Dalam kunjungan media ke Bandung, Penone juga menyoroti pentingnya inovasi dalam mendukung pertumbuhan ekonomi dan kesejahteraan masyarakat. “Inovasi menjadi kunci untuk menghadapi tantangan masa depan, dan Prancis ingin berkontribusi dalam mendorong pertumbuhan kreatif di Indonesia,” ujarnya. Ia mengungkapkan bahwa dalam beberapa tahun terakhir, Prancis telah melakukan kerja sama dengan berbagai institusi di Indonesia untuk mengembangkan program pengembangan inovasi, termasuk pendanaan untuk startup lokal dan pelatihan pengusaha muda.
Kebijakan ini diharapkan dapat memberikan dampak jangka panjang terhadap kota Bandung dan wilayah Jawa Barat secara keseluruhan. Penone menyatakan bahwa Prancis akan terus mengevaluasi hasil kerja sama yang telah dilakukan, termasuk dampaknya terhadap peningkatan kualitas sumber daya manusia. “Kemitraan ini akan menjadi fondasi untuk pembangunan yang berkelanjutan, khususnya dalam bidang pendidikan dan riset,” tambahnya.
Dalam wawancara, Penone juga mengungkapkan bahwa Bandung telah memenuhi kriteria sebagai wilayah prioritas karena keberhasilannya dalam menarik investasi asing dan menjaga keberlanjutan lingkungan. “Kota ini memiliki keunggulan dalam aspek ekonomi dan lingkungan, sehingga menjadi lokasi yang ideal untuk kolaborasi antara Indonesia dan Prancis,” jelasnya. Ia menegaskan bahwa keberhasilan Bandung dalam berbagai bidang akan menjadi contoh bagi kota-kota lain di Indonesia dalam mengembangkan kerja sama internasional.

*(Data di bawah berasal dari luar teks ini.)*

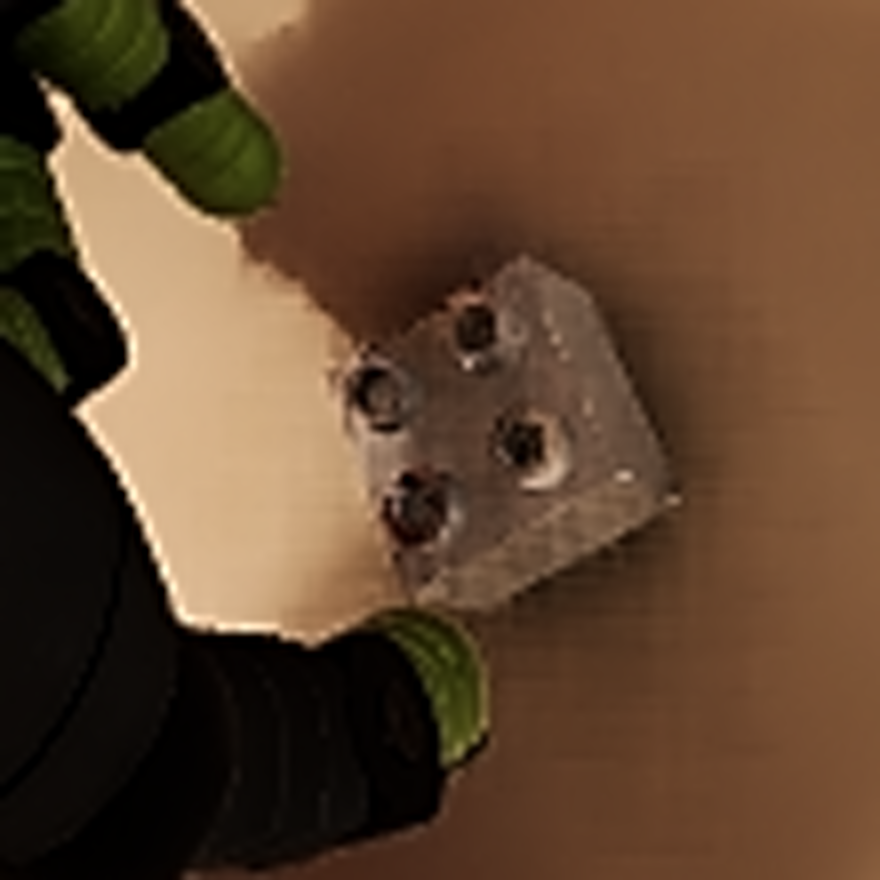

Penone berharap kerja sama ini dapat memberikan manfaat nyata bagi masyarakat Jawa Barat, khususnya dalam hal pendidikan tinggi dan pengembangan sumber daya manusia. “Kami ingin memastikan bahwa program-program yang kami luncurkan dapat memberikan kontribusi signifikan terhadap peningkatan kualitas hidup warga Bandung,” katanya. Ia juga menyebutkan bahwa Prancis akan terus meningkatkan koordinasi dengan pemerintah daerah dan lembaga pendidikan untuk memastikan proyek-proyek yang diusulkan dapat terealisasi secara maksimal.
Kemitraan antara Prancis dan Indonesia tidak hanya diharapkan memberikan manfaat bagi sektor pendidikan dan riset, tetapi juga untuk mengakselerasi pertumbuhan ekonomi serta inovasi di Indonesia. Penone menekankan bahwa Prancis akan terus memperluas kerja sama dalam bidang ini, termasuk dengan melibatkan perusahaan-perusahaan lokal dalam proyek penelitian dan pengembangan teknologi. “Kami berharap dapat menciptakan ruang yang lebih luas bagi kolaborasi antara Prancis dan Indonesia, terutama di kota Bandung,” pungkas Duta Besar tersebut.